In the method of calibration according to the present invention the constant flow controller 72 is set or adjusted to establish the flow of the calibration air to the fuel bowl at a predetermined rate the equates to the actual fuel flow required out the jet and into the mixture conduit to establish the desired air-fuel ratio given the particular air flow through the mixing conduit 14 read at gauge 66 for this throttle setting. With this condition set the metering rod 40 is then simply adjusted in the jet 56 such as by bending the rod 34 to produce a flow of the calibration air through the jet that equalizes the pressure in the fuel bowl with ambient pressure and would read out as zero on the gauge 80. With the fuel bowl pressure balanced with atmosphere all of the measured calibration air is assuredly passing through the jet, i.e., is not affected by any leakage, and thus the carburetor is accurately calibrated. Furthermore, since the calibration air bypasses the float system its flow in the carburetor becomes readily stable thereby reducing the calibration time. Of course, the method of calibration is readily suitable to other types of carburetors with other means of adjustment of the metering rod or valve which for example could be by simple adjustment of a screw or nut rather than bending a rod.
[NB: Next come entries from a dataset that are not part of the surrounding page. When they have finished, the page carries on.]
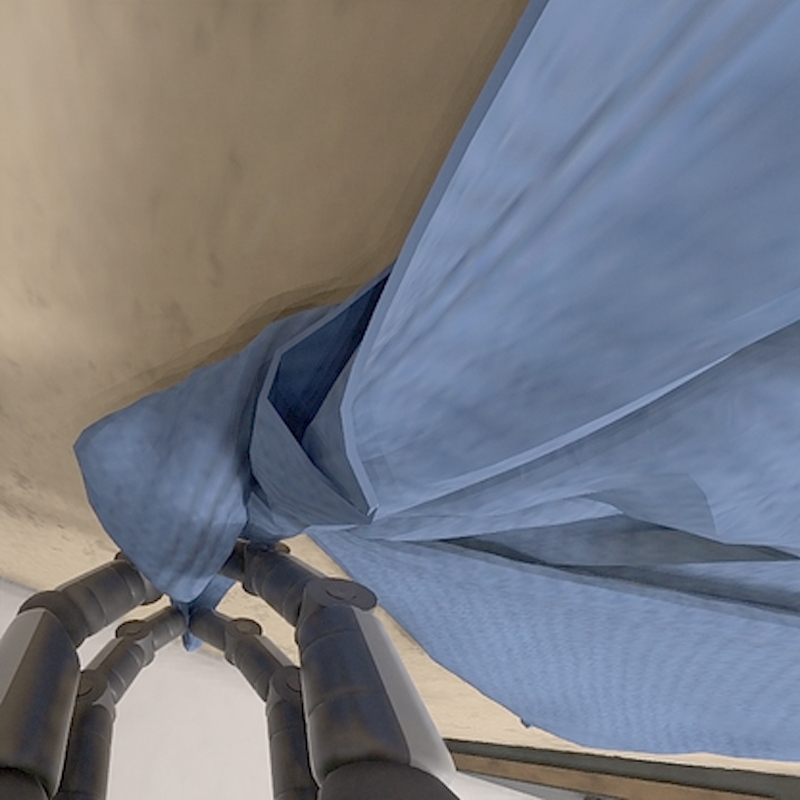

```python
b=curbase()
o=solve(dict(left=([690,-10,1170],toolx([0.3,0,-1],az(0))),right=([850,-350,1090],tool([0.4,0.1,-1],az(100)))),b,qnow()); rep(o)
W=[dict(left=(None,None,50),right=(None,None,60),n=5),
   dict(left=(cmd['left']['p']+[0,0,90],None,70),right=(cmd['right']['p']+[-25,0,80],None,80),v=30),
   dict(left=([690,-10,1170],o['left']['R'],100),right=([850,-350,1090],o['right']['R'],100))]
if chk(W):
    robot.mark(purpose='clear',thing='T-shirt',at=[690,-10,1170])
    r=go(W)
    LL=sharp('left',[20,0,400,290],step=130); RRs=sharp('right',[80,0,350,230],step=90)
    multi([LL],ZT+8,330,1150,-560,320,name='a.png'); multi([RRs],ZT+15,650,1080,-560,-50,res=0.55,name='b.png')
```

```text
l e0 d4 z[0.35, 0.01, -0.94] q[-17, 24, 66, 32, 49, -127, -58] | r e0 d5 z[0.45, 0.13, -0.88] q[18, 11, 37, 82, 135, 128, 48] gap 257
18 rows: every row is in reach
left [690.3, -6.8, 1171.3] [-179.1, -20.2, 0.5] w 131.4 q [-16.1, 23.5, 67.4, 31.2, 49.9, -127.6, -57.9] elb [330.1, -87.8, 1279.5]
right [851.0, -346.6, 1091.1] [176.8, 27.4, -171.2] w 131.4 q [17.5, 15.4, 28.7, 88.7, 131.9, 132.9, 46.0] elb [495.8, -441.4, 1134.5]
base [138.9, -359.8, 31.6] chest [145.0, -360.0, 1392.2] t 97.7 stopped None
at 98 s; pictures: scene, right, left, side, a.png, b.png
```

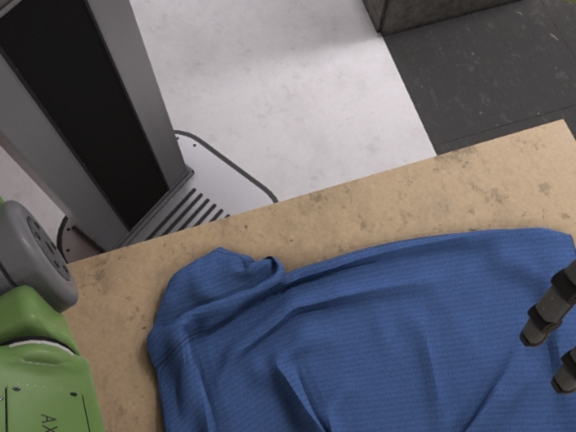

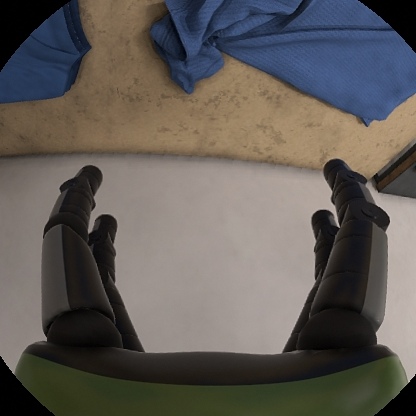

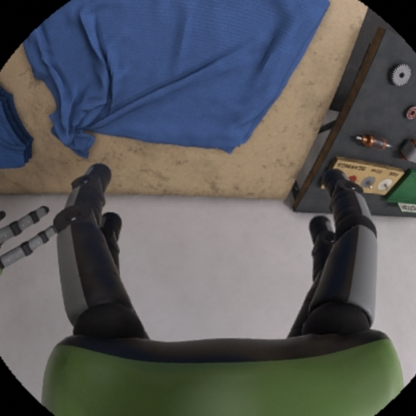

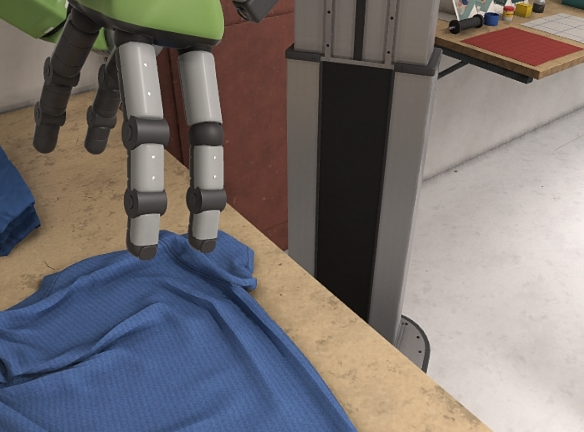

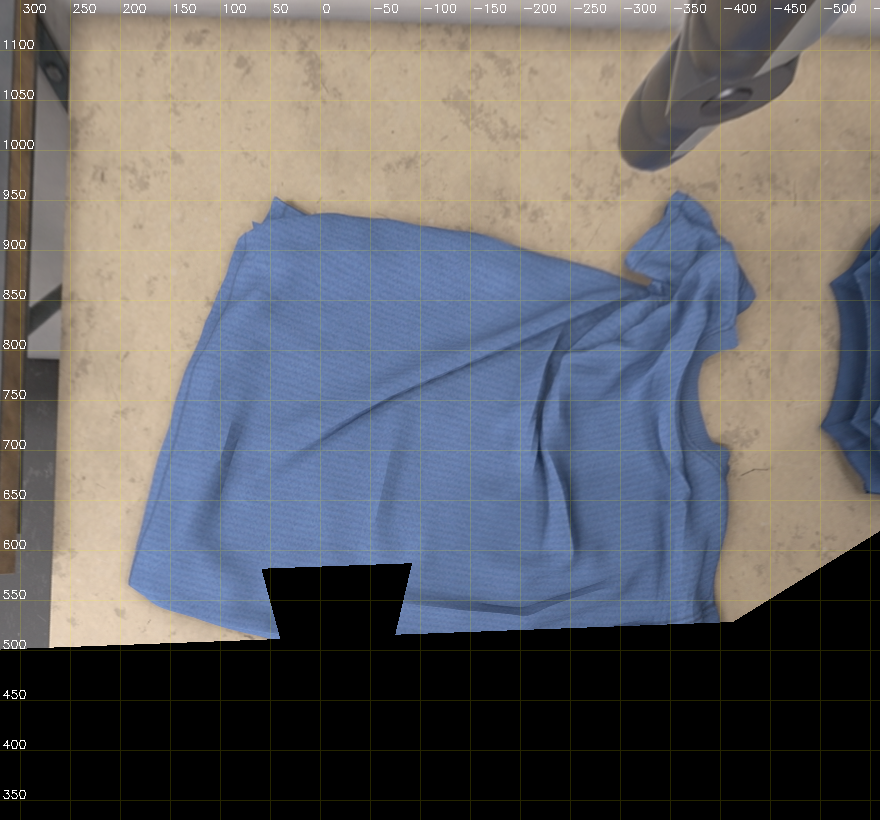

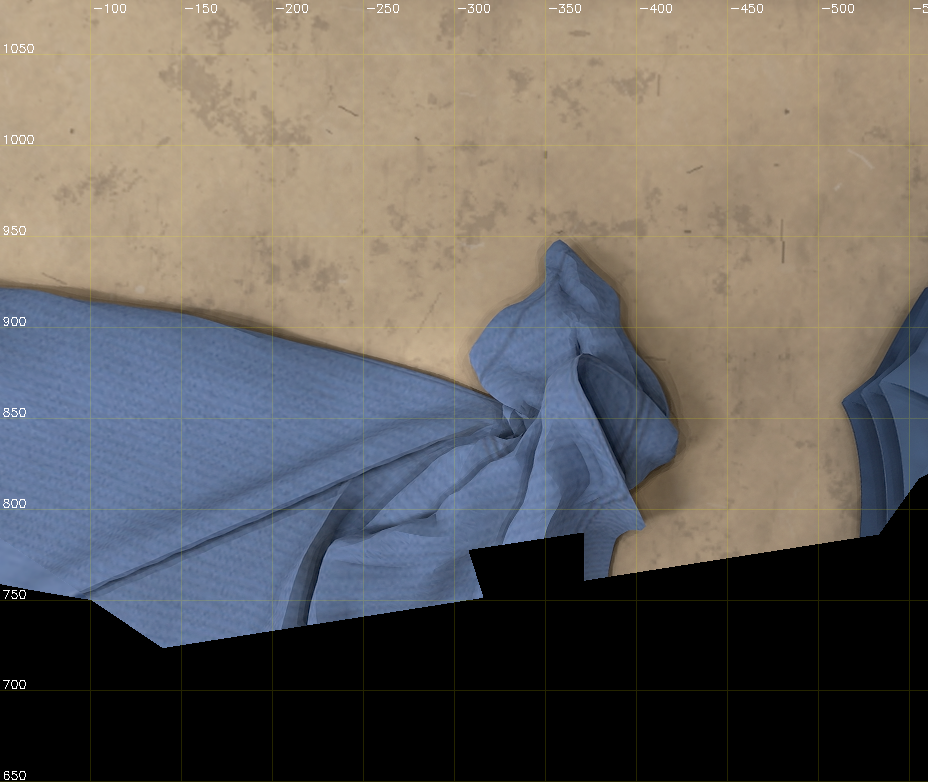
The above described embodiment is illustrative of the invention which may be modified within the scope of the appended claims.

Claims

I claim:

1. A method of calibrating a carburetor wherein a metering rod is to be positioned in a fuel jet to provide a predetermined fuel flow rate from the carburetor's fuel bowl to the carburetor's mixture conduit comprising the steps of (1) establishing an air flow through the mixture conduit, and (2) supplying air as a calibration fluid to the fuel bowl at a measured flow rate that is sufficient at a particular metering rod setting to offset the depression of the jet to balance fuel bowl pressure with ambient pressure.

2. A method of calibrating a carburetor wherein a metering rod is to be positioned in a fuel jet to provide a predetermined fuel flow rate from the carburetor's fuel bowl to the carburetor's mixture conduit comprising the steps of (1) establishing an air flow through the mixture conduit, (2) supplying air as a calibration fluid to the fuel bowl at a predetermined rate that equates to the actual fuel flow rate required to establish a predetermined air-fuel ratio in the mixture conduit, and (3) adjusting the metering rod to equalize the pressure in the fuel bowl with ambient pressure to thereby effect proper calibration of the metering rod to produce the desired air-fuel ratio.

3. A method of calibrating a carburetor wherein a metering rod is to be positioned in a fuel jet to provide a predetermined fuel flow rate from the carburetor's fuel bowl to the carburetor's mixture conduit and wherein vapors in the fuel bowl are normally vented through a vapor vent hole comprising the steps of (1) establishing an air flow through the mixture conduit, (2) supplying air as a calibration fluid to the fuel bowl through the vapor vent hole at a predetermined rate that equates to the actual fuel flow rate required to establish a predetermined air-fuel ratio in the mixture conduit, and (3) adjusting the metering rod to equalize the pressure in the fuel bowl with ambient pressure to thereby effect proper calibration of the metering rod to produce the desired air-fuel ratio.